One of my Bread Made Easy Members recently asked me to come up with a vegan recipe for enriched dough. I hadn’t tried making a sweet vegan dough before and I was very happy with the results. The texture is excellent. I used all oat milk the first time I made it and it made the bread a bit too sweet for my liking. I prefer half water/ half oat milk especially is you are using a sweet filling.
The dough makes excellent iced fingers and I chopped an equal amount of dates and pecans to make a delicious filling for a swirl bun.
This is my interpretation of my enriched sweet dough but with vegan alternatives.
I use oat milk in place of both of the dairy milk and water to make a more enriched dough and egg replacer and vegetable oil in the place of the egg and butter. You could use plant butter instead of the vegetable oil.
I use Oatly No Sugars Oat Drink. Here is a list of the ingredients in Oatly: Water, Oats, Rapeseed Oil, Acidity Regulator (Dipotassium Phosphate), Minerals (Calcium Carbonate, Potassium Iodide), Salt, Vitamins (D2, Riboflavin, B12).
I use Free and Easy Egg Replacer which contains: Potato Four, Tapioca Flour, Cream of Tarter, Xanthum Gum, Methylcellulose. This brand suggests that you use 3g of egg replacer mixed with 30g of water. It also suggests that 6g may produce better results in some recipes. I mixed 6g with 30g of water for this recipe.
Ingredients
300g strong white bread flour
250g plain white flour
50g sugar
10g salt
5g instant/ easy bake yeast or 15g fresh yeast (if using fresh yeast then dissolve in approx 20g of water, reducing the final liquid amount by 20g)

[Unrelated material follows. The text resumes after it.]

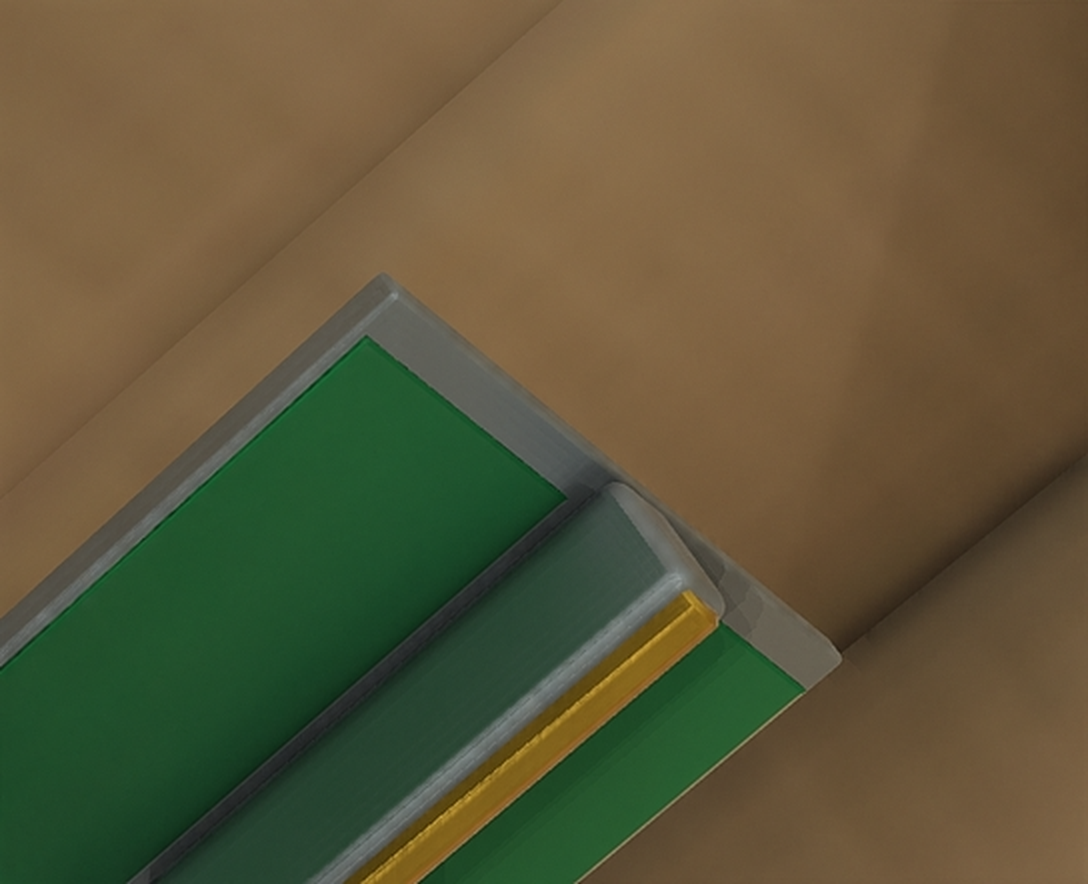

6g egg replacer mixed with 30g water
150g of oat milk, warmed
150g warm water
50g vegetable oil or plant butter
Method
Place the flours in a large bowl, mix in the sugar, salt and yeast. Add the mixed egg replacer, warm oat milk, warm water and vegetable oil or plant butter. Start to mix and develop the dough using the stretch and fold method, kneading or mixing in a stand mixer. Allow the dough to rise in a warm place or you can place in the fridge to rise slowly over several hours. When the dough has double in size you can shape the dough into the bun of your choosing.
Allow the buns to rise again and preheat the oven to 200c, 400f, gas mark 6. Bake the buns for 15-20 minutes. Allow to cool and enjoy.
Replace dairy butter with plant butter in any recipes for fillings.